First, let's look at what is similar

  • Limited liability protection. Both entities offer a level of liability protection.
  • Separate entities. Both entities legally separate the owner(s) from the business.
  • Pass-through taxation. Both entities can be taxed as pass through entities. *LLCs require a special IRS tax election (additional filing)
  • Ongoing state requirements. Both entities are subject to filing annual reports and paying renewal fees.

What is Different?

IRS restrictions

  • S Corporations can have no more than 100 shareholders vs. LLCs can have an unlimited number of members;
  • S Corporations may not have non-U.S. citizens/residents as shareholders vs. Non-U.S. citizens/residents can be members of LLCs
  • S Corporations cannot be owned by other entities, such as Corporations or LLCs vs.
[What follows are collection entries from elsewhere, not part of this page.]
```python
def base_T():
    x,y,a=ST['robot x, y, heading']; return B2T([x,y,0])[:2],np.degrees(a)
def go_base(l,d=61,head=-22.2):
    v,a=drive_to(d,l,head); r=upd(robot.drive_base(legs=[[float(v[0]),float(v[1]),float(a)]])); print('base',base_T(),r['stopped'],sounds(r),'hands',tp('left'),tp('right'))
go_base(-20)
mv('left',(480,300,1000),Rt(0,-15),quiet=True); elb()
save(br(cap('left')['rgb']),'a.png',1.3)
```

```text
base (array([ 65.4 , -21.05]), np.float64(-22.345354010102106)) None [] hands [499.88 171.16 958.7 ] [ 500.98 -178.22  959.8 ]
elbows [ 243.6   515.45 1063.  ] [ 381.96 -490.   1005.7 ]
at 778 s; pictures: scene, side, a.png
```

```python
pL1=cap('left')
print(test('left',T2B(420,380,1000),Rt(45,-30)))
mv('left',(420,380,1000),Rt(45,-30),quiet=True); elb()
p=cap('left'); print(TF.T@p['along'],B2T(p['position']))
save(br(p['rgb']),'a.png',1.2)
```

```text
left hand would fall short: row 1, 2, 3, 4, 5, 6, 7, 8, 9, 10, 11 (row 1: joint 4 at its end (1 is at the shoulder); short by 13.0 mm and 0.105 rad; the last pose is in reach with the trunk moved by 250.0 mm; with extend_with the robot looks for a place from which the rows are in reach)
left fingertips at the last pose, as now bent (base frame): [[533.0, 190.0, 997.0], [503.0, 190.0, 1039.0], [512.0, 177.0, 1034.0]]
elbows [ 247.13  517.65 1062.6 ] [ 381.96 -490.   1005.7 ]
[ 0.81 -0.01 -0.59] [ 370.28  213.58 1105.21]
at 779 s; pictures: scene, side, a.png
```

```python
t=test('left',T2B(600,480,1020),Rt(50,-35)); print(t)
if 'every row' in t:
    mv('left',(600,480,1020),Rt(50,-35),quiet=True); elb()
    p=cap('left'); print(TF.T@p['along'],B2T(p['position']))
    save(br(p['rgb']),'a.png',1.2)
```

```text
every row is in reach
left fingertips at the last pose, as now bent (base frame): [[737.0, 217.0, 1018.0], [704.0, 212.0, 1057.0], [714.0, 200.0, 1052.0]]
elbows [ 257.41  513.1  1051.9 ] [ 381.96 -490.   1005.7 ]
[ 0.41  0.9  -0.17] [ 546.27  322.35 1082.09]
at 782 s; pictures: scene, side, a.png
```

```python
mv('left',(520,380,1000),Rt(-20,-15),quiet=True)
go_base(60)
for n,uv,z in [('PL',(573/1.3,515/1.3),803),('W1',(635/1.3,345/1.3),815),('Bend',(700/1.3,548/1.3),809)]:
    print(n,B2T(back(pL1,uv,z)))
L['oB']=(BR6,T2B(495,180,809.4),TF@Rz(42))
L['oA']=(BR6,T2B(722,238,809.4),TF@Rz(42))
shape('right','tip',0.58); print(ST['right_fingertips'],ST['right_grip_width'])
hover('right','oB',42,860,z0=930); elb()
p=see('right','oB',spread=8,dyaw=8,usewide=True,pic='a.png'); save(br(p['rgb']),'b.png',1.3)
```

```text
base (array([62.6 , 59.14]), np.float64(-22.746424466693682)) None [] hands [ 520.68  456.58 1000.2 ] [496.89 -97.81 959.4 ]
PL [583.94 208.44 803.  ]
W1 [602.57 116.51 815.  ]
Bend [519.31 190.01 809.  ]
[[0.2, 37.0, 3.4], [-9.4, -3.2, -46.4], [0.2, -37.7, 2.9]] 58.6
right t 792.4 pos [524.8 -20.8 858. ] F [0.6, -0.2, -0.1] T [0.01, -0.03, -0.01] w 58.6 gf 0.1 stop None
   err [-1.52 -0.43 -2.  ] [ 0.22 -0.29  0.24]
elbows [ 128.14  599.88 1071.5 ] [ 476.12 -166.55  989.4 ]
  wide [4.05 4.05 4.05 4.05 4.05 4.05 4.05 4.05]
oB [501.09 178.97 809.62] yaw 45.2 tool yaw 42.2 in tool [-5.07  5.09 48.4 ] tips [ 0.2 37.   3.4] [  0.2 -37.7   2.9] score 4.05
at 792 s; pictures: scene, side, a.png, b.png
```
LLCs may be owned by other entities

Maintenance

  • S corporations are required to: Adopt bylaws, issue stock, hold initial and annual director and shareholder meetings, and keep meeting minutes with corporate records.
  • It is recommended, not required that LLCs: Adopt an operating agreement, issue membership shares, hold and document annual member meetings/manager meetings and document all major company decisions.

Management

  • S Corporations encompass directors, officers and shareholders. A board of directors oversees corporate affairs and handles major decisions whereas the daily operations are managed by elected officers i.e. CEO, CFO, CIO etc.
  • LLCs can either opt to have members or managers manage the LLC. A member managed LLC is similar to a general partnership. Decisions are made in a consensus of all members usually by a vote. Whereas a manager managed LLC is similar to a corporation leaving members to act as more of a board of directors. 

Lifespan

  • S Corporations are perpetual and are not required to list a dissolution date.
  • LLCs in most states are required to list a dissolution date. Typically you can request an LLC to last for 99 years.